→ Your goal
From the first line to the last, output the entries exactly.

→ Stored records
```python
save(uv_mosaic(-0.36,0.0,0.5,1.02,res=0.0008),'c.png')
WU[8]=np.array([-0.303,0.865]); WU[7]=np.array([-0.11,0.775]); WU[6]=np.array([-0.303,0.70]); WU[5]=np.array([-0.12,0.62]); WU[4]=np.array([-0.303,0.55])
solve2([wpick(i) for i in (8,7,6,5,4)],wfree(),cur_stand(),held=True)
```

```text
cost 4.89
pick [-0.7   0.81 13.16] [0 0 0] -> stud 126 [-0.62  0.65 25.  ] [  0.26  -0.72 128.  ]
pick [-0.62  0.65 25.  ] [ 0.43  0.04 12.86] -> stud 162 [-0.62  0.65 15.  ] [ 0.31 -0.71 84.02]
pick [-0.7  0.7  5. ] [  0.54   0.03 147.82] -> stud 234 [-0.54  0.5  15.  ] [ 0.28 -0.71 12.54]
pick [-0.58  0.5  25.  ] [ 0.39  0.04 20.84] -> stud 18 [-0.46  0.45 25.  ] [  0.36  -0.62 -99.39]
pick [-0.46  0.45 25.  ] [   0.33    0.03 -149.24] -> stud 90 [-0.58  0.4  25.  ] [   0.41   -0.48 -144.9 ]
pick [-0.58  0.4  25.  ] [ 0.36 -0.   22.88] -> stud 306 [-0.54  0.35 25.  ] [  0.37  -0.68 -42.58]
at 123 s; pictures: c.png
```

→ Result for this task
```python
save(uv_mosaic(-0.36,0.0,0.5,1.02,res=0.0008),'c.png')
WU[8]=np.array([-0.303,0.865]); WU[7]=np.array([-0.11,0.775]); WU[6]=np.array([-0.303,0.70]); WU[5]=np.array([-0.12,0.62]); WU[4]=np.array([-0.303,0.55])
solve2([wpick(i) for i in (8,7,6,5,4)],wfree(),cur_stand(),held=True)
```

```text
cost 4.89
pick [-0.7   0.81 13.16] [0 0 0] -> stud 126 [-0.62  0.65 25.  ] [  0.26  -0.72 128.  ]
pick [-0.62  0.65 25.  ] [ 0.43  0.04 12.86] -> stud 162 [-0.62  0.65 15.  ] [ 0.31 -0.71 84.02]
pick [-0.7  0.7  5. ] [  0.54   0.03 147.82] -> stud 234 [-0.54  0.5  15.  ] [ 0.28 -0.71 12.54]
pick [-0.58  0.5  25.  ] [ 0.39  0.04 20.84] -> stud 18 [-0.46  0.45 25.  ] [  0.36  -0.62 -99.39]
pick [-0.46  0.45 25.  ] [   0.33    0.03 -149.24] -> stud 90 [-0.58  0.4  25.  ] [   0.41   -0.48 -144.9 ]
pick [-0.58  0.4  25.  ] [ 0.36 -0.   22.88] -> stud 306 [-0.54  0.35 25.  ] [  0.37  -0.68 -42.58]
at 123 s; pictures: c.png
```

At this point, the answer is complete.